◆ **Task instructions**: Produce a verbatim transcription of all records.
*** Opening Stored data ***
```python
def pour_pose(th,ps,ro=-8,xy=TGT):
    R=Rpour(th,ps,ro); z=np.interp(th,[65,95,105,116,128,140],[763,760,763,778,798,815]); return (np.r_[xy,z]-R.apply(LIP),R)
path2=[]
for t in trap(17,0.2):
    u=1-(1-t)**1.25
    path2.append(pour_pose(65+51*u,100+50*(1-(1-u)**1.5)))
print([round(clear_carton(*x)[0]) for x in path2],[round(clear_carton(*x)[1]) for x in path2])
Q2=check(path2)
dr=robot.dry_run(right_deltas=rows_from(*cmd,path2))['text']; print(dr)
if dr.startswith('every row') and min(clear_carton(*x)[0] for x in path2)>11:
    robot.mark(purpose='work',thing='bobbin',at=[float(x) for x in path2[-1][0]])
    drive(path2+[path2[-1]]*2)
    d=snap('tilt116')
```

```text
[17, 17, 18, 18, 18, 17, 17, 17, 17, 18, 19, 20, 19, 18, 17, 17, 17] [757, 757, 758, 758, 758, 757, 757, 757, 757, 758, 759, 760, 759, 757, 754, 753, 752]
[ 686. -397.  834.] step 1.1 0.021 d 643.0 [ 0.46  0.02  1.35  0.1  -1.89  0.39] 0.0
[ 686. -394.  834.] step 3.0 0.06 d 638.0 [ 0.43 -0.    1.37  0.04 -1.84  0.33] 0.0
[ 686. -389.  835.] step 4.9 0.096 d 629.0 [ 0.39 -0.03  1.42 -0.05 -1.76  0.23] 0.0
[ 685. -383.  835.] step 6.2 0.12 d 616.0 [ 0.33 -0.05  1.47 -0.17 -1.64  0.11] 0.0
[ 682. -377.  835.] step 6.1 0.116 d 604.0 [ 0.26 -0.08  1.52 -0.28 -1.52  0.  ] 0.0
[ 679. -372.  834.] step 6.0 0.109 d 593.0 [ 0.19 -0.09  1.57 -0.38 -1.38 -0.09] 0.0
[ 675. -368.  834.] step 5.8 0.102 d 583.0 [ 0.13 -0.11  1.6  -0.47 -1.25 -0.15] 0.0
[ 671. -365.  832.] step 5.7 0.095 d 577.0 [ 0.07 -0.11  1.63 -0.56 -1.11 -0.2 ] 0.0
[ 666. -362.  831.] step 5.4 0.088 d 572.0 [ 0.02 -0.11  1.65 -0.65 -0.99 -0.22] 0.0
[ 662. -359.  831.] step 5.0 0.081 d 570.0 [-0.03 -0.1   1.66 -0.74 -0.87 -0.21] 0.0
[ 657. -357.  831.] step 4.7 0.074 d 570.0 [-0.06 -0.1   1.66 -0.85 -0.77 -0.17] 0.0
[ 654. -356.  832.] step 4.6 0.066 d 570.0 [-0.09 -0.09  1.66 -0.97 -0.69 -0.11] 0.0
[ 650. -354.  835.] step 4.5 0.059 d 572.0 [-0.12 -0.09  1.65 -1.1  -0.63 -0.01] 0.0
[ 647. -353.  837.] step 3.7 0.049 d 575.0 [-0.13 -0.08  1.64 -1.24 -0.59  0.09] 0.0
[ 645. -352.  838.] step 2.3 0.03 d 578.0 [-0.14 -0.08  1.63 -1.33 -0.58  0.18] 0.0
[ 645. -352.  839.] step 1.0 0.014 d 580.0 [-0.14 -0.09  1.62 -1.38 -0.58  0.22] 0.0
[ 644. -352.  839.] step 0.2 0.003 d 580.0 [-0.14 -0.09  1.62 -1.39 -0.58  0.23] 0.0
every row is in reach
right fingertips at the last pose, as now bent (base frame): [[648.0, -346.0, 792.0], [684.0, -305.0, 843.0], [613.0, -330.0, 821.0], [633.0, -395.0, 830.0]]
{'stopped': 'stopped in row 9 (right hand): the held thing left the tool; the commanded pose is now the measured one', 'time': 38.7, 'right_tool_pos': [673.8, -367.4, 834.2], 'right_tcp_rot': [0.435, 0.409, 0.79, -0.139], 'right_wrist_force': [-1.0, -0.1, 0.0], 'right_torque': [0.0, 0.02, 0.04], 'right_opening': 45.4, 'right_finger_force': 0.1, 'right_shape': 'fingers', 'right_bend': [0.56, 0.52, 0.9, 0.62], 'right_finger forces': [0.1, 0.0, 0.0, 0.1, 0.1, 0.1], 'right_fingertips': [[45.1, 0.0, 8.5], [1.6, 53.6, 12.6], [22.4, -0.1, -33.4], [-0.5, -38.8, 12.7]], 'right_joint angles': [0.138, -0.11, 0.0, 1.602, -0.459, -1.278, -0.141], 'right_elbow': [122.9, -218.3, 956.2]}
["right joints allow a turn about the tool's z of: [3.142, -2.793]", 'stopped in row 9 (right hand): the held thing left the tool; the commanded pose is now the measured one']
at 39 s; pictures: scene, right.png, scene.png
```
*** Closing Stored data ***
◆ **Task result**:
```python
def pour_pose(th,ps,ro=-8,xy=TGT):
    R=Rpour(th,ps,ro); z=np.interp(th,[65,95,105,116,128,140],[763,760,763,778,798,815]); return (np.r_[xy,z]-R.apply(LIP),R)
path2=[]
for t in trap(17,0.2):
    u=1-(1-t)**1.25
    path2.append(pour_pose(65+51*u,100+50*(1-(1-u)**1.5)))
print([round(clear_carton(*x)[0]) for x in path2],[round(clear_carton(*x)[1]) for x in path2])
Q2=check(path2)
dr=robot.dry_run(right_deltas=rows_from(*cmd,path2))['text']; print(dr)
if dr.startswith('every row') and min(clear_carton(*x)[0] for x in path2)>11:
    robot.mark(purpose='work',thing='bobbin',at=[float(x) for x in path2[-1][0]])
    drive(path2+[path2[-1]]*2)
    d=snap('tilt116')
```

```text
[17, 17, 18, 18, 18, 17, 17, 17, 17, 18, 19, 20, 19, 18, 17, 17, 17] [757, 757, 758, 758, 758, 757, 757, 757, 757, 758, 759, 760, 759, 757, 754, 753, 752]
[ 686. -397.  834.] step 1.1 0.021 d 643.0 [ 0.46  0.02  1.35  0.1  -1.89  0.39] 0.0
[ 686. -394.  834.] step 3.0 0.06 d 638.0 [ 0.43 -0.    1.37  0.04 -1.84  0.33] 0.0
[ 686. -389.  835.] step 4.9 0.096 d 629.0 [ 0.39 -0.03  1.42 -0.05 -1.76  0.23] 0.0
[ 685. -383.  835.] step 6.2 0.12 d 616.0 [ 0.33 -0.05  1.47 -0.17 -1.64  0.11] 0.0
[ 682. -377.  835.] step 6.1 0.116 d 604.0 [ 0.26 -0.08  1.52 -0.28 -1.52  0.  ] 0.0
[ 679. -372.  834.] step 6.0 0.109 d 593.0 [ 0.19 -0.09  1.57 -0.38 -1.38 -0.09] 0.0
[ 675. -368.  834.] step 5.8 0.102 d 583.0 [ 0.13 -0.11  1.6  -0.47 -1.25 -0.15] 0.0
[ 671. -365.  832.] step 5.7 0.095 d 577.0 [ 0.07 -0.11  1.63 -0.56 -1.11 -0.2 ] 0.0
[ 666. -362.  831.] step 5.4 0.088 d 572.0 [ 0.02 -0.11  1.65 -0.65 -0.99 -0.22] 0.0
[ 662. -359.  831.] step 5.0 0.081 d 570.0 [-0.03 -0.1   1.66 -0.74 -0.87 -0.21] 0.0
[ 657. -357.  831.] step 4.7 0.074 d 570.0 [-0.06 -0.1   1.66 -0.85 -0.77 -0.17] 0.0
[ 654. -356.  832.] step 4.6 0.066 d 570.0 [-0.09 -0.09  1.66 -0.97 -0.69 -0.11] 0.0
[ 650. -354.  835.] step 4.5 0.059 d 572.0 [-0.12 -0.09  1.65 -1.1  -0.63 -0.01] 0.0
[ 647. -353.  837.] step 3.7 0.049 d 575.0 [-0.13 -0.08  1.64 -1.24 -0.59  0.09] 0.0
[ 645. -352.  838.] step 2.3 0.03 d 578.0 [-0.14 -0.08  1.63 -1.33 -0.58  0.18] 0.0
[ 645. -352.  839.] step 1.0 0.014 d 580.0 [-0.14 -0.09  1.62 -1.38 -0.58  0.22] 0.0
[ 644. -352.  839.] step 0.2 0.003 d 580.0 [-0.14 -0.09  1.62 -1.39 -0.58  0.23] 0.0
every row is in reach
right fingertips at the last pose, as now bent (base frame): [[648.0, -346.0, 792.0], [684.0, -305.0, 843.0], [613.0, -330.0, 821.0], [633.0, -395.0, 830.0]]
{'stopped': 'stopped in row 9 (right hand): the held thing left the tool; the commanded pose is now the measured one', 'time': 38.7, 'right_tool_pos': [673.8, -367.4, 834.2], 'right_tcp_rot': [0.435, 0.409, 0.79, -0.139], 'right_wrist_force': [-1.0, -0.1, 0.0], 'right_torque': [0.0, 0.02, 0.04], 'right_opening': 45.4, 'right_finger_force': 0.1, 'right_shape': 'fingers', 'right_bend': [0.56, 0.52, 0.9, 0.62], 'right_finger forces': [0.1, 0.0, 0.0, 0.1, 0.1, 0.1], 'right_fingertips': [[45.1, 0.0, 8.5], [1.6, 53.6, 12.6], [22.4, -0.1, -33.4], [-0.5, -38.8, 12.7]], 'right_joint angles': [0.138, -0.11, 0.0, 1.602, -0.459, -1.278, -0.141], 'right_elbow': [122.9, -218.3, 956.2]}
["right joints allow a turn about the tool's z of: [3.142, -2.793]", 'stopped in row 9 (right hand): the held thing left the tool; the commanded pose is now the measured one']
at 39 s; pictures: scene, right.png, scene.png
```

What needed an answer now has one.